Ela culpa as imagens irreais da pornografia e das redes sociais por essa distorção.
"Não há educação suficiente (sobre o assunto) e ela deve começar muito cedo, explicando que existe uma variação e que - assim como nós somos diferentes em nosso rostos - somos diferentes lá embaixo também, e está tudo bem."
O NHS diz que não realiza a operação por motivos estéticos, apenas por questões clínicas (a mesma diretriz é adotada pelo SUS no Brasil).
No entanto, segundo Zulueta, algumas garotas aprenderam a exagerar seus sintomas para obter justificativas médicas para a cirurgia.
"(Elas sabem) que estarão mais propensas a conseguir a operação se disserem que (os lábios) estão interferindo no sexo, na prática de esporte."
Para a ginecologista, a cirurgia deve ser feita apenas em meninas que tenham uma anormalidade médica.

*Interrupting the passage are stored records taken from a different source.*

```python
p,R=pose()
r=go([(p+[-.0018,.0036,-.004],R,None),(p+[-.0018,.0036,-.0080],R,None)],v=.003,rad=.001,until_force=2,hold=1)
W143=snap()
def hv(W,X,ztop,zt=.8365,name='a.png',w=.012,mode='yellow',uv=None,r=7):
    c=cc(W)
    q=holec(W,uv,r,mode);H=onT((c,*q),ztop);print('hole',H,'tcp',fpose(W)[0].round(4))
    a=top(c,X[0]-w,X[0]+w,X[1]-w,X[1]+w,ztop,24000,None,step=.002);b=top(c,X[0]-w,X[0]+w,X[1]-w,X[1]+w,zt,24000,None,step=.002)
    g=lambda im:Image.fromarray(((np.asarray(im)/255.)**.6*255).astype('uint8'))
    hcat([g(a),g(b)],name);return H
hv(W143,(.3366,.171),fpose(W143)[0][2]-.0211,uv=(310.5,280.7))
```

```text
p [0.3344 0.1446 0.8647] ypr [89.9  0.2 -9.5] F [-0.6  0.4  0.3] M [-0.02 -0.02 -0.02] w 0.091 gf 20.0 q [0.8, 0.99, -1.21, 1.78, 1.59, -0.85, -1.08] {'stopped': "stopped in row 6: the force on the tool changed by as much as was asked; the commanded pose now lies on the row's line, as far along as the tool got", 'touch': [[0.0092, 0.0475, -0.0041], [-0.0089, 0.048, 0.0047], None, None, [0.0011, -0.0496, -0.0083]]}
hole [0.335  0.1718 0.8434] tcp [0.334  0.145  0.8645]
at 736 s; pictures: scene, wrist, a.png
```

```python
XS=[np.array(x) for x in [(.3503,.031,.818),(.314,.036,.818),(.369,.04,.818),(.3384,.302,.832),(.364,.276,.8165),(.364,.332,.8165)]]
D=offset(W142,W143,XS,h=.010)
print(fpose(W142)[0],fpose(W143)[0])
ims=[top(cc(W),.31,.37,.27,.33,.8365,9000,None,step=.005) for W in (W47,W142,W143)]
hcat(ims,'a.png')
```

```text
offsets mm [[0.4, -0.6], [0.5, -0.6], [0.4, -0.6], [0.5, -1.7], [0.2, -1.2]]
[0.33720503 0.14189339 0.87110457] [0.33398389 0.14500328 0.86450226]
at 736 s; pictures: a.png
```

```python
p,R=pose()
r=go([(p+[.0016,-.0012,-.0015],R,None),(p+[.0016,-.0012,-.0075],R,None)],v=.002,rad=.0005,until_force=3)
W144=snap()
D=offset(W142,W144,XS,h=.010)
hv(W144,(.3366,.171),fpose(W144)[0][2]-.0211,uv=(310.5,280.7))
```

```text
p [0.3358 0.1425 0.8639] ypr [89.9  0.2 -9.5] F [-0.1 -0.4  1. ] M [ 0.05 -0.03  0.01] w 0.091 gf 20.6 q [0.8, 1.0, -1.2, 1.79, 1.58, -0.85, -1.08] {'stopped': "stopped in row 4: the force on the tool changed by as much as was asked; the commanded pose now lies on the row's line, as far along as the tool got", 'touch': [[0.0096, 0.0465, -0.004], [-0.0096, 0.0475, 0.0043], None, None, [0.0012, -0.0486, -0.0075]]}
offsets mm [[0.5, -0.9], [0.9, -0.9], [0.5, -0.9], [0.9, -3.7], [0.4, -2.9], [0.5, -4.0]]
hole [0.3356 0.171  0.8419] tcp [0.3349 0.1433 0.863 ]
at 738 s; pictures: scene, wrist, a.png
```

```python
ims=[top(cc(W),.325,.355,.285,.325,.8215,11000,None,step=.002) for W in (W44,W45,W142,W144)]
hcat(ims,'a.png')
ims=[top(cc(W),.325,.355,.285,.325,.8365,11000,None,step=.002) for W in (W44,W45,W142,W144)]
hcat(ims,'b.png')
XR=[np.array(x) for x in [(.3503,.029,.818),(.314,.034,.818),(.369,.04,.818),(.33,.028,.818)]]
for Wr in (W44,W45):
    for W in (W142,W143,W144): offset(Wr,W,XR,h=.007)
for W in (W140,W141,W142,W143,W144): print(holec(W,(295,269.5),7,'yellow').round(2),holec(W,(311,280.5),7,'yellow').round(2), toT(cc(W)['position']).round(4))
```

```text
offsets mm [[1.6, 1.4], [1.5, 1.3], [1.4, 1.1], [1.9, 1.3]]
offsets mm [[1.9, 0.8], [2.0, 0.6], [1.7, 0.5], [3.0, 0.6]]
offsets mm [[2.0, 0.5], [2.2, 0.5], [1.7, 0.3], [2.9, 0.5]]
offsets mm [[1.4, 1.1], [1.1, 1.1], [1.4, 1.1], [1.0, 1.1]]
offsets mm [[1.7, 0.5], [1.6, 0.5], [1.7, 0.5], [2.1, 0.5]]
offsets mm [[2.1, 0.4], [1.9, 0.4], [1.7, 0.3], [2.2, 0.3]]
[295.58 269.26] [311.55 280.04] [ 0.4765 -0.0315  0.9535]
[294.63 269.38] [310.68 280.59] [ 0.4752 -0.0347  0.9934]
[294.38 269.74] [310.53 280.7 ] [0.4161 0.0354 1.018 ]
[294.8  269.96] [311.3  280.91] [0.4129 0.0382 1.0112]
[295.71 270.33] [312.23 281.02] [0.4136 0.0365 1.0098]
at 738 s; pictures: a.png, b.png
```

"Acho difícil acreditar que haja 150 meninas com uma anormalidade médica que gere a necessidade de uma operação nos lábios vaginais."
Padrões irreais
Além de Anna, a BBC conversou com três adolescentes de uma escola da Inglaterra sobre as expectativas construídas hoje a respeito da aparência do corpo.
Todas dizem se sentir pressionadas ao comparar-se com as imagens que veem na internet.
"Algumas semanas atrás, havia algo no Snapchat que dizia: 'existem quatro tipos de vulva' e as categorizavam em vários tipos. E então você pensa: o que acontece se eu não me encaixar nessas categorias?", conta uma das meninas à BBC.
"Os rapazes têm uma certa imagem de meninas e acreditam que você precisa se esforçar para alcançar essa imagem", diz outra.
A reportagem perguntou se elas estavam preocupadas com o impacto que o consumo de pornografia entre os meninos têm sobre as imagens criadas em torno do corpo feminino.
"Não é algo realista. (As mulheres) ou têm seios falsos ou fizeram cirurgia... e então quando um casal começa a ter relações sexuais você acha que seu corpo deveria ser daquele jeito", conta outra jovem.
Meninas admitem que há certas "expectativas" sobre órgãos genitais femininos, "como não ter pelos pubianos". "Há uma percepção de que os pelos púbicos são algo sujo", concordam as três.
*O nome foi alterado para preservar a identidade da entrevistada.